In general, as the reader has appreciated, the book shows an undeniable variety and heterogeneity not only in methodological approaches but also in the thematic intentions of their authors.

A possible criticism is that the text is inevitably halfway between the reading inscribed in the academic and non-academic fields. At times the tone is excessively academic for an audience with little or no training in political philosophy, social sciences or related fields. At other times, the tone is too introductory if specific topics that inevitably require specialization are taken as a reference. However, the latter, more than a determinant factor in the general appreciation of this work, it is just an aspect that does not overcome the many virtues this book have in terms of political education.

The book goes to the limit of the democratic, moral, and political subjects. Going to the limit, it forces us to inevitably think about the unthinkable, and therefore, forces us to reconsider the position of critical thinking in current debates about democracy.
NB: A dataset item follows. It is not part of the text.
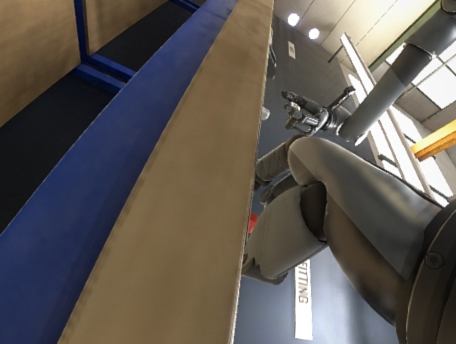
As already described, commented, and analyzed above, one of the tremendous assets of this reading is the variety of questions the book attempts to answer. Among others: Can a person be fascist and Kantian at the same time? Is democracy a reliable and necessary decision-making method under current conditions? Where does it extract its argumentation strength, from intrinsic values that self-justify or from external values that we must think critically, is there another alternative? What influence can new technologies have on contemporary political thinking? What knowledge has the person to deliberate democratically? How does he or she acquire that knowledge?

If the fundamental reasons for a radical change in our perception of democracy are not attained, at least we will have sufficient for acting, as Lledó states at his epilogue: “The philosopher had explained it centuries ago: no more reflections on the meaning of the justice, the good, the right ... teach me, once and for all, to achieve them.”

NOTES

Endnotes

1. The translation from Spanish of titles and quotes has been made by the Author.
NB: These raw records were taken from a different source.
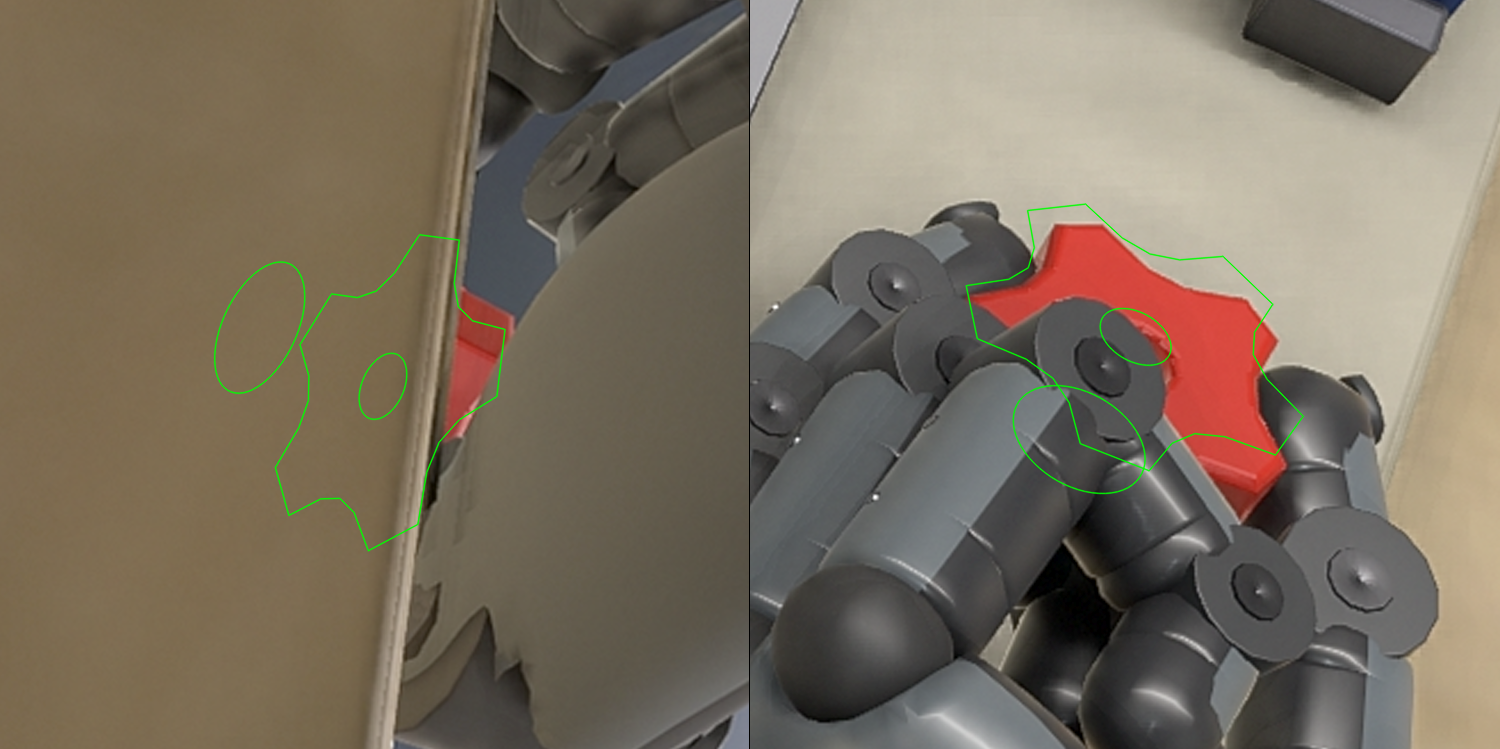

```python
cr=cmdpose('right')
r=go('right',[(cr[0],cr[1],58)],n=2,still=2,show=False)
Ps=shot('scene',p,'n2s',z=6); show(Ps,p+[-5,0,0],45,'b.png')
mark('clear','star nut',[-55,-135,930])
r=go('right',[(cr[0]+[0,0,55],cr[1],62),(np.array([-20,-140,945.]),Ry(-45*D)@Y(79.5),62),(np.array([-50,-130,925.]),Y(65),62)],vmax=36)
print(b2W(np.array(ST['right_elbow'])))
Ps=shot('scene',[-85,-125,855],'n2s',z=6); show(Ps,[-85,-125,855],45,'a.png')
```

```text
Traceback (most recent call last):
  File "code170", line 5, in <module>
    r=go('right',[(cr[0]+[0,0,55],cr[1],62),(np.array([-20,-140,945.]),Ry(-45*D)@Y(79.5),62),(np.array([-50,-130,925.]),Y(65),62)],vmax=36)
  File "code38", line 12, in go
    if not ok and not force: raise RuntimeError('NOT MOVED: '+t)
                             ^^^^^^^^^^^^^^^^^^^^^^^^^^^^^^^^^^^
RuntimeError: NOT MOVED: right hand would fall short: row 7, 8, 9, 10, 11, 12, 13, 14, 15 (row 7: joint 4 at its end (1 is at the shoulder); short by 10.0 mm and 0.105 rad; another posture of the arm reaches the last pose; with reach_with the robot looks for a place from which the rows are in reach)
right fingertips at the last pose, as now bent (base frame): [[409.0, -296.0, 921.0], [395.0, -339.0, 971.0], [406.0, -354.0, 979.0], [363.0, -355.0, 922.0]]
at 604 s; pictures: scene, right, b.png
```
2. “In a footnote to Chapter 7 of ‘The Open Society and Its Enemies’ Karl Popper describes what he calls the ‘Paradox of Democracy’: the possibility that a majority decides for a tyrant to rule. This is the lesser known paradox of the three to which he pays attention, the other two being the ‘paradox of freedom’ – total freedom leads to suppression of the weak by the strong – and the ‘paradox of tolerance’ – unlimited tolerance leads to the disappearance of tolerance” (Rijpkema, B., 2012).

REFERENCES

Christiano, Thomas D. (2015). Democracy, in Zalta, E. N. (Ed.), The Stanford Encyclopedia of Philosophy, Retrieved from Stanford Encyclopedia of Philosophy, https://plato.stanford.edu/entries/democracy/.

Estany, A. and Gensollen, M. (Ed.). (2018). Democracia y Conocimiento. Aguascalientes: UAA, Universidad Autónoma de Barcelona, IMAC. ISBN 9786070652020.

Hong, L., & Page, S. E. (2004). Groups of diverse problem solvers can outperform groups of high-ability problem solvers. Proceedings of the National Academy of Sciences, 101(46), 16385-16389.

Levitsky, S. y Ziblatt, D. (2018). How Democracies Die. New York: Crown.

Popper, K. (2012). The Open Society and its Enemies. New York: Routledge. Retrieved from https://www.taylorfrancis.com/books/9780203439913 , DOI: 10.4324/9780203439913.

Rijpkema, B. (2012). Popper's Paradox of Democracy. Think, 11(32), 93-96. Retrieved from Cambridge Core, https://www.cambridge.org/core/journals/think/article/poppers-paradox-of-democracy/F99CA4DC88347BC0E660026B303C3224 , DOI:10.1017/S147717561200019X.

Song, Sarah (2012). The Boundary Problem in Democratic Theory: Why the Demos Should Be Bounded by the State. International Theory, 4(1): 39-68.